In general, the minimal working example, is when every user stays inside sidechain. Then, the whole on-chain representation can be simplified into just this:
Code:
+---------------------------------------------------------------------------+
| SponsorA 0.00010000 BTC -> Puzzle 0.00050000 BTC -> Puzzle 0.00050000 BTC |
| SponsorB 0.00015000 BTC                                                   |
| SponsorC 0.00025000 BTC                                                   |
+---------------------------------------------------------------------------+
In this case, a group of sponsors can start putting their coins in, to transfer them from mainchain to sidechain. The puzzle can be very similar to the original, but committed difficulty and public key can be rotated on-the-fly, depending on things happening inside sidechain mempools. Sidechain users can keep making transactions between themselves, and sponsors can collect this information, and use a merkle root of the next network state, as the private key for grinded signatures (instead of using private key equal to one, like it is in my puzzle). Then, when some sidechain miner will find the solution, it can share a signature, signed with SIGHASH_ANYONECANPAY, and use any coins, to set any fees (or process it for free, if it can also mine mainnet blocks).

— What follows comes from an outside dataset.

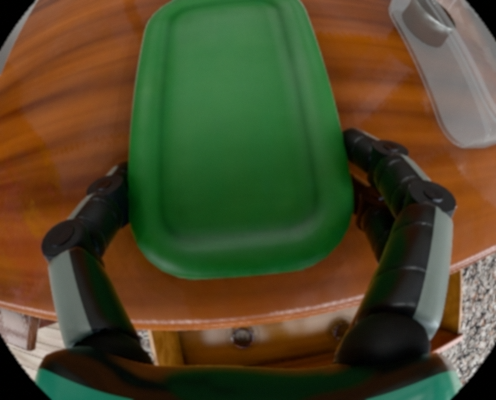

Then, during Initial Blockchain Download, Bitcoin nodes don't have to know about sidechain existence at all. From their perspective, there are just some signatures, which are just smaller than usual (which is visible in the Script). However, they don't have to verify the correctness of the sidechain merkle tree, it is treated just like a chunk of bytes, which is only checked from the perspective of ECDSA correctness, and no commitment behind it is ever processed by existing nodes.

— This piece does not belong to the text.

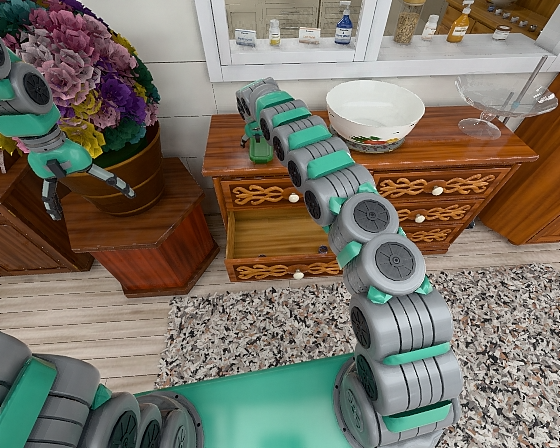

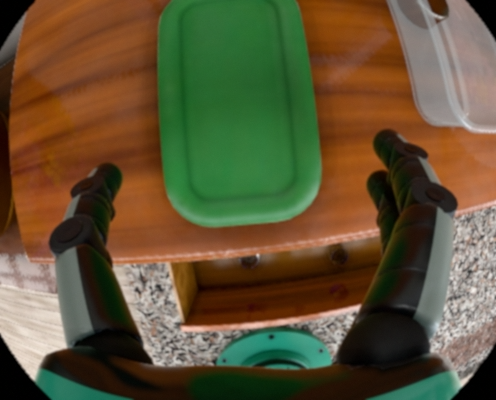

For each sidechain, a single UTXO is all we need, to keep it running. All inputs and outputs are needed mainly for peg-ins and peg-outs, when people will want to go between sidechain and mainchain, or even jump directly from one sidechain puzzle to another. Nodes can keep signing different versions of on-chain transactions, similar to how Lightning nodes sign them. The final version is broadcasted to the mainchain nodes, when some sidechain miner can find a solution, claim the reward, push the sidechain difficulty a little higher, and commit the state of the whole sidechain, and make it committed on-chain. As long as everyone is staying inside, it is all about changing one 256-bit number to another, so on-chain transaction size is mainly affected by peg-ins and peg-outs, the internal state of the sidechain is transparent to all mainchain nodes, and can execute any rules inside, as creators would pick.

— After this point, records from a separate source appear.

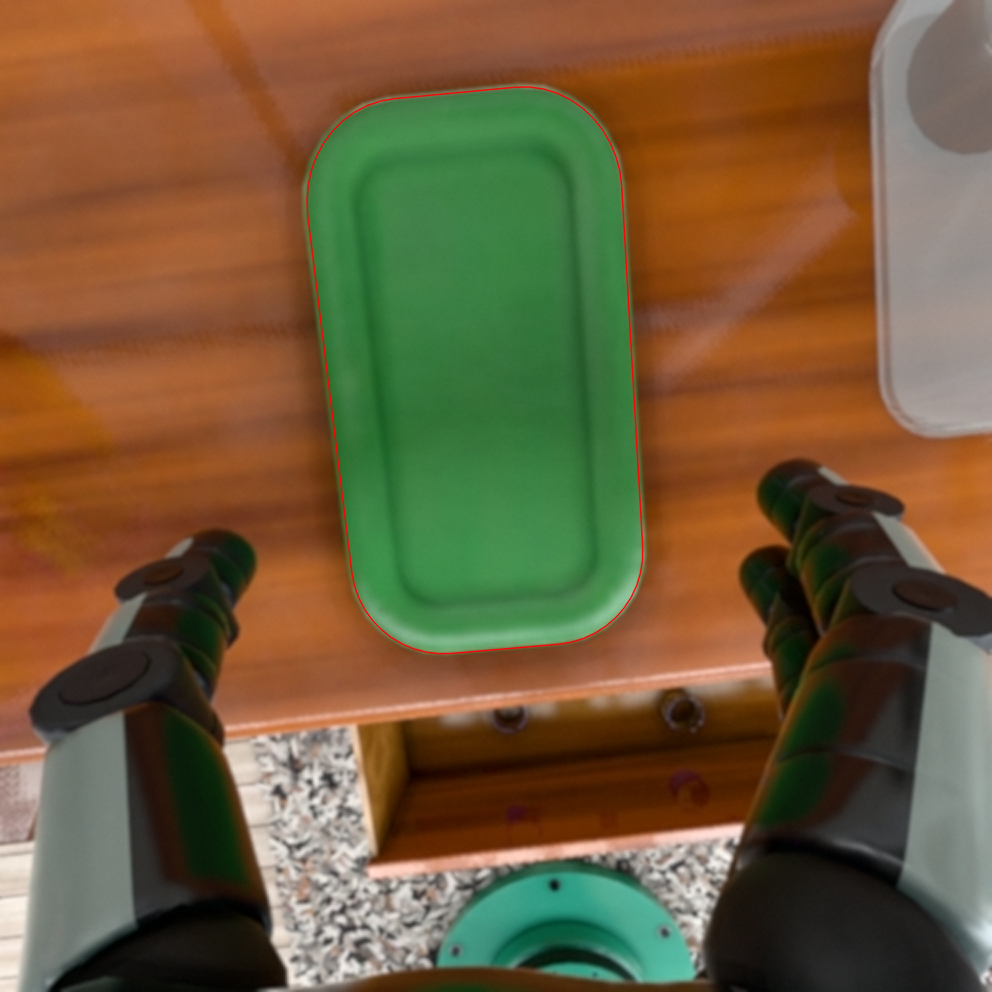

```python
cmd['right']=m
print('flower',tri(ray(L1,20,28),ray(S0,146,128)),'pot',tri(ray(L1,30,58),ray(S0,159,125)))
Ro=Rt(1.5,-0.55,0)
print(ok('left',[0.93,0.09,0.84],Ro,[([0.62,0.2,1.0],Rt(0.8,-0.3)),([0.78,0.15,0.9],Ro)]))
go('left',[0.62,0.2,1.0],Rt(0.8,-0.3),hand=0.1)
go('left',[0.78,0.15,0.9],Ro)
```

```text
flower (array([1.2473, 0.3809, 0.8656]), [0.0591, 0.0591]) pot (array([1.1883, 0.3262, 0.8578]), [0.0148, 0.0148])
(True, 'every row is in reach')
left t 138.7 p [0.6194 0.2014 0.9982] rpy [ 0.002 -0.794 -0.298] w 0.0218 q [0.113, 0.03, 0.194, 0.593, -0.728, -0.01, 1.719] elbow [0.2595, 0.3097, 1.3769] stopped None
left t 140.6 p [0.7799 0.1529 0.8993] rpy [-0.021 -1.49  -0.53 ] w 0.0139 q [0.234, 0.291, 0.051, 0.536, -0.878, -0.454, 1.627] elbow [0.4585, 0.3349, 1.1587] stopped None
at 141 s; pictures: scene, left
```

I think producing a new sidechain header could be compared to consuming a single transaction input and producing a single output in that case (everything else is related to peg-ins and peg-outs; if there are none, then one-input-one-output is all that is needed). Mainchain users can then see each sidechain block header, and check Proof of Work behind it, but everything else can stay inside sidechain. I guess it would scale better than Lightning Network, because then, transactions inside sidechain wouldn't require constantly closing and opening new channels, and could be simplified to just replacing one 256-bit number with another 256-bit number, used for the next puzzle.